The truth is that it is very difficult to modify the terms (principal or interest rate) of a mortgage loan in a world in which mortgages have been diced and sliced into many derivative products. It is impossible or at least very difficult to identify the owners who will have to agree to the terms of any modifications.

There is a simple, albeit expensive, alternative: the Shared Appreciation Mortgage. With these, government could partner with homeowners having trouble paying the full mortgage: the homeowners would pay what they can, the government would pick up the rest. Each would build up equity in the home in proportion to their contribution. Over time, as housing prices recovered, the government might even make money in the deal.

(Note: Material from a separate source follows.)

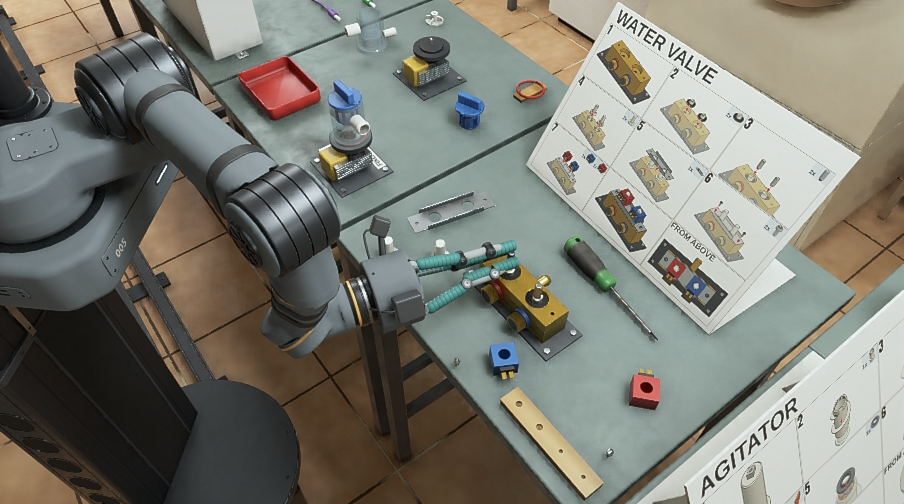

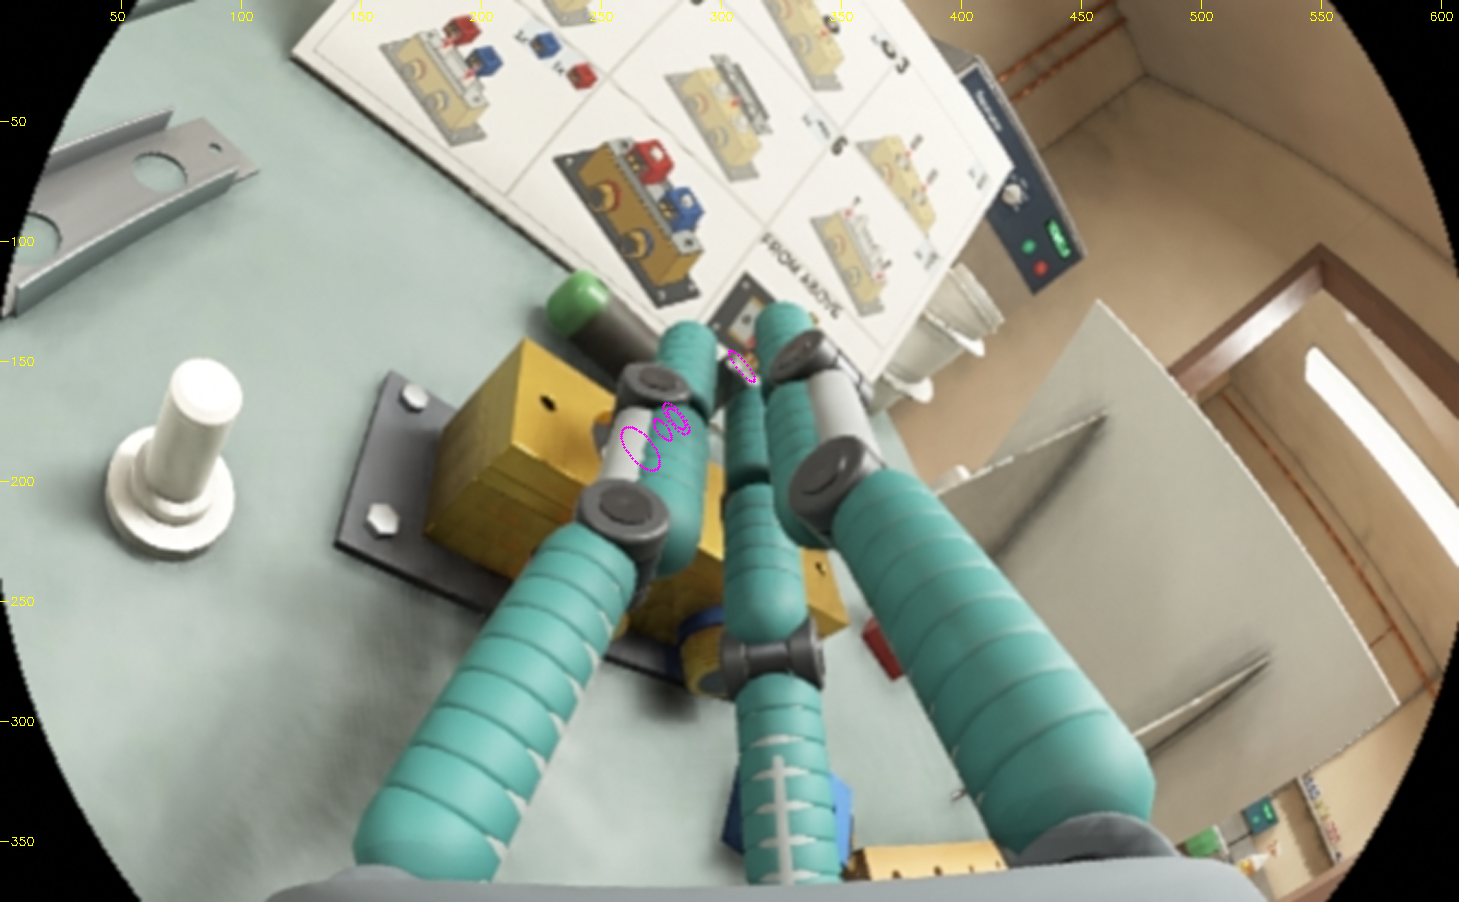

This is solution that only requires agreement between the government and the homeowner; the mortgage servicers and the mortgage holders continue to get the original earnings stream; the homeowners keep their homes; neighborhoods are not devastated by multiple foreclosures; towns and ciites continue to receive a stream of property taxes.

It is sad to think that if this strategy had been followed when the housing markets began to collapse, SAMs would have sustained the value of the derivatives so big banks would not have needed direct bailouts. Wall Street and Main Street would have both been helped with the same money.